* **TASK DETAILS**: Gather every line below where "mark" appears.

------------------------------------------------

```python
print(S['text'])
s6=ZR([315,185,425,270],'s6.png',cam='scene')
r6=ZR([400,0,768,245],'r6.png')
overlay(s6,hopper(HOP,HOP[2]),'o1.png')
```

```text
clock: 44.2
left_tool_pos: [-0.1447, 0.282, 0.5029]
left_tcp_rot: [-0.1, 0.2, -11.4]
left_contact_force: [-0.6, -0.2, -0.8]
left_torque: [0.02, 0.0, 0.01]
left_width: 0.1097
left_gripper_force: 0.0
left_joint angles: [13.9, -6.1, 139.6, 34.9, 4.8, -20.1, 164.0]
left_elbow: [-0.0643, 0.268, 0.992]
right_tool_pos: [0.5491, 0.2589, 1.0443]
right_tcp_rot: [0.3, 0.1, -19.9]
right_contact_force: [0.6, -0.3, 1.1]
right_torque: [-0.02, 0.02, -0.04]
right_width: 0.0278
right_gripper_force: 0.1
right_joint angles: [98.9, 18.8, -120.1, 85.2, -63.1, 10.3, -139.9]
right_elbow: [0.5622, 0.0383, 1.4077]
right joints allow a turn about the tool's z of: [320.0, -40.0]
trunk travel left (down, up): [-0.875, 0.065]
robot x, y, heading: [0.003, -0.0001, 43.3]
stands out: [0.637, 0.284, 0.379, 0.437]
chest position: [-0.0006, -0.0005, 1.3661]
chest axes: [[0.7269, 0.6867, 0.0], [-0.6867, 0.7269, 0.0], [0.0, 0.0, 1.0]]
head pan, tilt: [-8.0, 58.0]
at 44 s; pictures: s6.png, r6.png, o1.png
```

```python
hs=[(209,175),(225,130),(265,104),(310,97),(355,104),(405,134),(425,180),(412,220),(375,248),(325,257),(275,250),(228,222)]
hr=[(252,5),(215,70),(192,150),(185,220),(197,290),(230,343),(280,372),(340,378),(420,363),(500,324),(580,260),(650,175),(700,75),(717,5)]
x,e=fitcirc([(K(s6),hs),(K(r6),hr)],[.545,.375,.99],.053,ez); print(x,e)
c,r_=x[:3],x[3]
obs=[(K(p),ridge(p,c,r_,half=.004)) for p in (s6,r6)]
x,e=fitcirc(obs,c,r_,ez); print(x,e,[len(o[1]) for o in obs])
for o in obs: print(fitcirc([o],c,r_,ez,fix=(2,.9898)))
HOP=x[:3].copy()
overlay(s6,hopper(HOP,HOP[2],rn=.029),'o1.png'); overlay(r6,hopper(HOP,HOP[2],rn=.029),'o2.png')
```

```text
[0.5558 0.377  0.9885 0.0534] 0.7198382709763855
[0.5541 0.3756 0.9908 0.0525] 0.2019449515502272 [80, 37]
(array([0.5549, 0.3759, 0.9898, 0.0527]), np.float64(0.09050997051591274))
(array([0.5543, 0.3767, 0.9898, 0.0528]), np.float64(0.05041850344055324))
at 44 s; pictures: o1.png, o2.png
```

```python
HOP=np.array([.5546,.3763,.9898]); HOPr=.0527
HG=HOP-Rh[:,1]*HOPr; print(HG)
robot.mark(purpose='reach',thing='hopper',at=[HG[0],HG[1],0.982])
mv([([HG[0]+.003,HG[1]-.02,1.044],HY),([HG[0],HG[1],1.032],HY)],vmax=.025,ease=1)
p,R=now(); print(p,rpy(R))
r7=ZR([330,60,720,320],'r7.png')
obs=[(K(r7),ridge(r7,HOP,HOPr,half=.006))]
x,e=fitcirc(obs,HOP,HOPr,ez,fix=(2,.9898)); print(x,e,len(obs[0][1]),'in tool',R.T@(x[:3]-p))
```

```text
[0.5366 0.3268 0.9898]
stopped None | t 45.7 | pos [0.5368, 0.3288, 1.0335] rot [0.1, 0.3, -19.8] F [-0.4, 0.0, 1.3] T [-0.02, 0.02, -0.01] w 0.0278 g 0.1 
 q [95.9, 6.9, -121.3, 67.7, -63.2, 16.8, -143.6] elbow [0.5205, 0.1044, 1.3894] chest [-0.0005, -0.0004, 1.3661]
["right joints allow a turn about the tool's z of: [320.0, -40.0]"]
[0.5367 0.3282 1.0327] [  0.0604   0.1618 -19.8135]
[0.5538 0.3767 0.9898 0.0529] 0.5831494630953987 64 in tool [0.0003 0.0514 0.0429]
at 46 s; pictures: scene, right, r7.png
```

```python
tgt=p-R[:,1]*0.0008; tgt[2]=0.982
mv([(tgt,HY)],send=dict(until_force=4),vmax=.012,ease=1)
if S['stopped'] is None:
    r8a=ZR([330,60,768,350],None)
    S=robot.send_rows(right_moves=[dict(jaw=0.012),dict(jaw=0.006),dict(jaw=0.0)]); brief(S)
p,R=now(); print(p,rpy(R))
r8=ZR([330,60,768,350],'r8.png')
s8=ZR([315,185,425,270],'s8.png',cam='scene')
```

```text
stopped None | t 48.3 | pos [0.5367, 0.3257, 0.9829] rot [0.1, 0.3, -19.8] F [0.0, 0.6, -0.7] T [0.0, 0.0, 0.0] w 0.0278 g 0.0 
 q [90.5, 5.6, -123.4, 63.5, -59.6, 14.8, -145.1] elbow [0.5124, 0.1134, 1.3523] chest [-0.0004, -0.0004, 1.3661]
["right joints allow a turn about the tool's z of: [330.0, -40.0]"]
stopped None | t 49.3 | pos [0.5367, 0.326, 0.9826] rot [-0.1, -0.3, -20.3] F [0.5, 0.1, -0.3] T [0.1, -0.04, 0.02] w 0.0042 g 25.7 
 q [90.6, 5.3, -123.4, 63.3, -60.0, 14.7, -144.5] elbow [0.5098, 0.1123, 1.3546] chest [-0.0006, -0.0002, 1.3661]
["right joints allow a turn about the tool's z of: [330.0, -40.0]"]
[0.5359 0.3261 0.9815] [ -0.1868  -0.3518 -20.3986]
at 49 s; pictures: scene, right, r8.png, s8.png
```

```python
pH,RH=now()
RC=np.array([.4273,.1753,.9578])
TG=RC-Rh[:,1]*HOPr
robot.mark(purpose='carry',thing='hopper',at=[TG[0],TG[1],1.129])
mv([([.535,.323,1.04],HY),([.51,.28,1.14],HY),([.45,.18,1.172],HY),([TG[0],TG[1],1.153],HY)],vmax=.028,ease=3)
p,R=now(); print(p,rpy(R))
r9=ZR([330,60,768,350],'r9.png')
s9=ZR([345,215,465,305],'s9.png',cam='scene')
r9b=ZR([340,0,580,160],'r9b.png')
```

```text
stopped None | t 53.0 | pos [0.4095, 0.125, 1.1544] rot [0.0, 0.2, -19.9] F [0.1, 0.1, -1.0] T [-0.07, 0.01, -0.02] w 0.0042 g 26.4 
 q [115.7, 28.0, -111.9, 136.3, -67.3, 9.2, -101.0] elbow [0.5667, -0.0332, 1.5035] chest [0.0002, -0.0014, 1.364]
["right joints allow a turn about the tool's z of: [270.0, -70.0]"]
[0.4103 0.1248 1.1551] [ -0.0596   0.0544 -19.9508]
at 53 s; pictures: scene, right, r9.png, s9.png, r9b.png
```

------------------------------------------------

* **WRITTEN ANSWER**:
robot.mark(purpose='reach',thing='hopper',at=[HG[0],HG[1],0.982])
robot.mark(purpose='carry',thing='hopper',at=[TG[0],TG[1],1.129])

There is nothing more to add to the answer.